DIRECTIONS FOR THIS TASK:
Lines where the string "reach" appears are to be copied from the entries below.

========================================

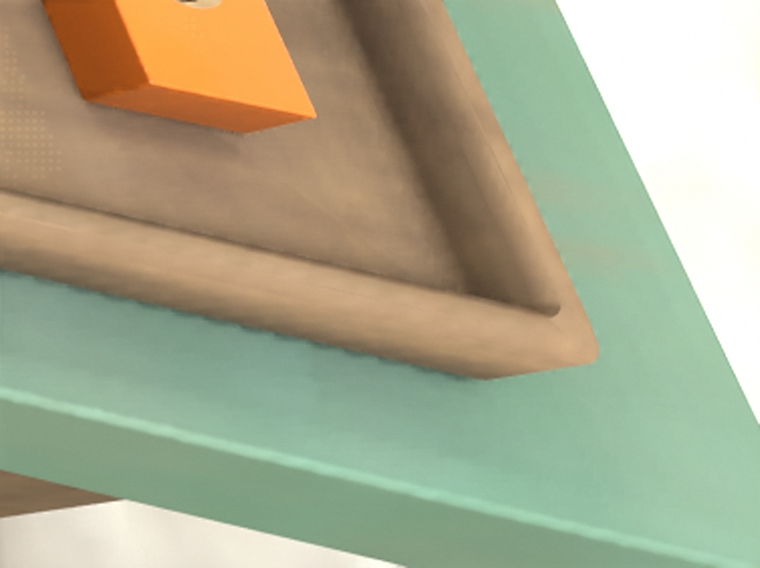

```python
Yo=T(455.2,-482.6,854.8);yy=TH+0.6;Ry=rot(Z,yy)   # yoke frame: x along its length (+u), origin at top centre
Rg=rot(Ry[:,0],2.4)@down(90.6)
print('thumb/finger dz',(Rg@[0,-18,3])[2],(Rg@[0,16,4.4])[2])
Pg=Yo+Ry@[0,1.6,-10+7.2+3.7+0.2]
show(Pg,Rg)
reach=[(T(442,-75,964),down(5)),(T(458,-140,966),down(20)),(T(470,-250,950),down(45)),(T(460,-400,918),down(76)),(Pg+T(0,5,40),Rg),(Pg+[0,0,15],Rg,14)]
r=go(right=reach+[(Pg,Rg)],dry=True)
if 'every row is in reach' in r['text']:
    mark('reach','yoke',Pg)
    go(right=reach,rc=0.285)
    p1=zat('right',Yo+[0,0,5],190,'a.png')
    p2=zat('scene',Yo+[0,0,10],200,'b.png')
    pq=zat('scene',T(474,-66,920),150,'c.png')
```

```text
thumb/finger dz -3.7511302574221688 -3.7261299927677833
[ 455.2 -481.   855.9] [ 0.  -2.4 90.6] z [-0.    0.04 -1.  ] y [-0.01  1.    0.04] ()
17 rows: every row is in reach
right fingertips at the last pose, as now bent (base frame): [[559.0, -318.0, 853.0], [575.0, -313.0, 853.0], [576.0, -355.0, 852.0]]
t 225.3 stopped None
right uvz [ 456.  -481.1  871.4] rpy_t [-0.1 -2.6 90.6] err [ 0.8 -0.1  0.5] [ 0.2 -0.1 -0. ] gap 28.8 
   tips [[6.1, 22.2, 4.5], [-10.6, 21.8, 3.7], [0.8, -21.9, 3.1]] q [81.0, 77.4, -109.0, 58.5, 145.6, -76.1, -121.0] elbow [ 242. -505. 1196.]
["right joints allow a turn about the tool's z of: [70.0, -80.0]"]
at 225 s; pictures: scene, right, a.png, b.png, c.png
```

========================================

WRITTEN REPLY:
reach=[(T(442,-75,964),down(5)),(T(458,-140,966),down(20)),(T(470,-250,950),down(45)),(T(460,-400,918),down(76)),(Pg+T(0,5,40),Rg),(Pg+[0,0,15],Rg,14)]
r=go(right=reach+[(Pg,Rg)],dry=True)
if 'every row is in reach' in r['text']:
    mark('reach','yoke',Pg)
    go(right=reach,rc=0.285)
17 rows: every row is in reach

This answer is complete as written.